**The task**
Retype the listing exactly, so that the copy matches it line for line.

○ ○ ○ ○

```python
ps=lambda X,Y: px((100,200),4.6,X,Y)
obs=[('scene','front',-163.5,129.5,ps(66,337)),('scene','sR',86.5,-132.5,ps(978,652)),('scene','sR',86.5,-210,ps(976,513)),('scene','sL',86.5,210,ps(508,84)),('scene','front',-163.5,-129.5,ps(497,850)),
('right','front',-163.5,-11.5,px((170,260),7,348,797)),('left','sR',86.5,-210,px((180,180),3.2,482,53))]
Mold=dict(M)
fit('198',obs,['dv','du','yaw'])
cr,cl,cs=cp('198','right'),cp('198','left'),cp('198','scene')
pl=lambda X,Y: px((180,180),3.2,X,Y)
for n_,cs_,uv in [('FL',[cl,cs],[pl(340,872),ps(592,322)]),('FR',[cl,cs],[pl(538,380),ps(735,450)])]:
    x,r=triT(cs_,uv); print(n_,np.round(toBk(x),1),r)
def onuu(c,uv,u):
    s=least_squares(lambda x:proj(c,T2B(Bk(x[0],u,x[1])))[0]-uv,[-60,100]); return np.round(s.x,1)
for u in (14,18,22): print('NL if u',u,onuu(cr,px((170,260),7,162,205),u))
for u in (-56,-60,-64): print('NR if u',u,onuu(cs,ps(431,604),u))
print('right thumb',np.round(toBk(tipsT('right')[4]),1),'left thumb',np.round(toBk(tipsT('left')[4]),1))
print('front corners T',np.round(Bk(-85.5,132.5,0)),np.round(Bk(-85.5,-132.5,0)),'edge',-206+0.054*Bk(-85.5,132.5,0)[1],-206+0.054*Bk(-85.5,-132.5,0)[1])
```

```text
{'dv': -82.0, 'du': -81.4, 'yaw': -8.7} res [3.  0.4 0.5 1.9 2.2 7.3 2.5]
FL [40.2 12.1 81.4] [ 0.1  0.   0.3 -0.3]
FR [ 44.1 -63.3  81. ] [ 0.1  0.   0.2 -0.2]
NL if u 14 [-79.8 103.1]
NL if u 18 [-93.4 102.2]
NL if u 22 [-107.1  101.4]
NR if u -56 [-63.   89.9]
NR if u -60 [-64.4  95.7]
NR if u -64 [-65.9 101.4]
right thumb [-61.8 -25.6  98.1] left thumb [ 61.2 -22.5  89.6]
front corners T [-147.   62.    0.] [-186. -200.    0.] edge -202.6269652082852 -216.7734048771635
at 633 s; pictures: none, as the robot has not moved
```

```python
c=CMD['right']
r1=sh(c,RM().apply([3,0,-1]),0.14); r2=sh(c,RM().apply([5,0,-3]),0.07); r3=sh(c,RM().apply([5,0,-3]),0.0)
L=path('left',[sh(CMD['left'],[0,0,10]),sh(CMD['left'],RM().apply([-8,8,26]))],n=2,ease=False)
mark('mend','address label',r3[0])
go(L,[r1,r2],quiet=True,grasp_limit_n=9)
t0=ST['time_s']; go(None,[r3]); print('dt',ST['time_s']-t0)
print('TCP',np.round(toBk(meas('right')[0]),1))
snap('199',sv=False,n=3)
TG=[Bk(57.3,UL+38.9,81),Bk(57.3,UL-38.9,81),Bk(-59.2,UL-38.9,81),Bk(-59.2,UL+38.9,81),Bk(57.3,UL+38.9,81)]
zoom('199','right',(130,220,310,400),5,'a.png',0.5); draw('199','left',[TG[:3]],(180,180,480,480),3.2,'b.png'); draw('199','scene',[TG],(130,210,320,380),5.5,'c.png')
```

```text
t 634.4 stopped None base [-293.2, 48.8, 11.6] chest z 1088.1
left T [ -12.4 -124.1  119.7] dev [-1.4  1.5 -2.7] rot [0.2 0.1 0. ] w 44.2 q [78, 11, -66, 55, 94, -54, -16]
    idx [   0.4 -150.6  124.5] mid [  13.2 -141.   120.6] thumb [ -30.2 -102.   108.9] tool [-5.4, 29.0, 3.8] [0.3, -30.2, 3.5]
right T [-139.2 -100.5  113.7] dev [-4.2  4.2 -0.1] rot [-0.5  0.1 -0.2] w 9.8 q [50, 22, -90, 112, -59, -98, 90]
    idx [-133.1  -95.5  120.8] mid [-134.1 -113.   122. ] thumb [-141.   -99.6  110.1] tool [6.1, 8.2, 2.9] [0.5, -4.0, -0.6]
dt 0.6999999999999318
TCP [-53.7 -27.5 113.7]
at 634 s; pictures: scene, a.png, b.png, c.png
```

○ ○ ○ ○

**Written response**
```python
ps=lambda X,Y: px((100,200),4.6,X,Y)
obs=[('scene','front',-163.5,129.5,ps(66,337)),('scene','sR',86.5,-132.5,ps(978,652)),('scene','sR',86.5,-210,ps(976,513)),('scene','sL',86.5,210,ps(508,84)),('scene','front',-163.5,-129.5,ps(497,850)),
('right','front',-163.5,-11.5,px((170,260),7,348,797)),('left','sR',86.5,-210,px((180,180),3.2,482,53))]
Mold=dict(M)
fit('198',obs,['dv','du','yaw'])
cr,cl,cs=cp('198','right'),cp('198','left'),cp('198','scene')
pl=lambda X,Y: px((180,180),3.2,X,Y)
for n_,cs_,uv in [('FL',[cl,cs],[pl(340,872),ps(592,322)]),('FR',[cl,cs],[pl(538,380),ps(735,450)])]:
    x,r=triT(cs_,uv); print(n_,np.round(toBk(x),1),r)
def onuu(c,uv,u):
    s=least_squares(lambda x:proj(c,T2B(Bk(x[0],u,x[1])))[0]-uv,[-60,100]); return np.round(s.x,1)
for u in (14,18,22): print('NL if u',u,onuu(cr,px((170,260),7,162,205),u))
for u in (-56,-60,-64): print('NR if u',u,onuu(cs,ps(431,604),u))
print('right thumb',np.round(toBk(tipsT('right')[4]),1),'left thumb',np.round(toBk(tipsT('left')[4]),1))
print('front corners T',np.round(Bk(-85.5,132.5,0)),np.round(Bk(-85.5,-132.5,0)),'edge',-206+0.054*Bk(-85.5,132.5,0)[1],-206+0.054*Bk(-85.5,-132.5,0)[1])
```

```text
{'dv': -82.0, 'du': -81.4, 'yaw': -8.7} res [3.  0.4 0.5 1.9 2.2 7.3 2.5]
FL [40.2 12.1 81.4] [ 0.1  0.   0.3 -0.3]
FR [ 44.1 -63.3  81. ] [ 0.1  0.   0.2 -0.2]
NL if u 14 [-79.8 103.1]
NL if u 18 [-93.4 102.2]
NL if u 22 [-107.1  101.4]
NR if u -56 [-63.   89.9]
NR if u -60 [-64.4  95.7]
NR if u -64 [-65.9 101.4]
right thumb [-61.8 -25.6  98.1] left thumb [ 61.2 -22.5  89.6]
front corners T [-147.   62.    0.] [-186. -200.    0.] edge -202.6269652082852 -216.7734048771635
at 633 s; pictures: none, as the robot has not moved
```

```python
c=CMD['right']
r1=sh(c,RM().apply([3,0,-1]),0.14); r2=sh(c,RM().apply([5,0,-3]),0.07); r3=sh(c,RM().apply([5,0,-3]),0.0)
L=path('left',[sh(CMD['left'],[0,0,10]),sh(CMD['left'],RM().apply([-8,8,26]))],n=2,ease=False)
mark('mend','address label',r3[0])
go(L,[r1,r2],quiet=True,grasp_limit_n=9)
t0=ST['time_s']; go(None,[r3]); print('dt',ST['time_s']-t0)
print('TCP',np.round(toBk(meas('right')[0]),1))
snap('199',sv=False,n=3)
TG=[Bk(57.3,UL+38.9,81),Bk(57.3,UL-38.9,81),Bk(-59.2,UL-38.9,81),Bk(-59.2,UL+38.9,81),Bk(57.3,UL+38.9,81)]
zoom('199','right',(130,220,310,400),5,'a.png',0.5); draw('199','left',[TG[:3]],(180,180,480,480),3.2,'b.png'); draw('199','scene',[TG],(130,210,320,380),5.5,'c.png')
```

```text
t 634.4 stopped None base [-293.2, 48.8, 11.6] chest z 1088.1
left T [ -12.4 -124.1  119.7] dev [-1.4  1.5 -2.7] rot [0.2 0.1 0. ] w 44.2 q [78, 11, -66, 55, 94, -54, -16]
    idx [   0.4 -150.6  124.5] mid [  13.2 -141.   120.6] thumb [ -30.2 -102.   108.9] tool [-5.4, 29.0, 3.8] [0.3, -30.2, 3.5]
right T [-139.2 -100.5  113.7] dev [-4.2  4.2 -0.1] rot [-0.5  0.1 -0.2] w 9.8 q [50, 22, -90, 112, -59, -98, 90]
    idx [-133.1  -95.5  120.8] mid [-134.1 -113.   122. ] thumb [-141.   -99.6  110.1] tool [6.1, 8.2, 2.9] [0.5, -4.0, -0.6]
dt 0.6999999999999318
TCP [-53.7 -27.5 113.7]
at 634 s; pictures: scene, a.png, b.png, c.png
```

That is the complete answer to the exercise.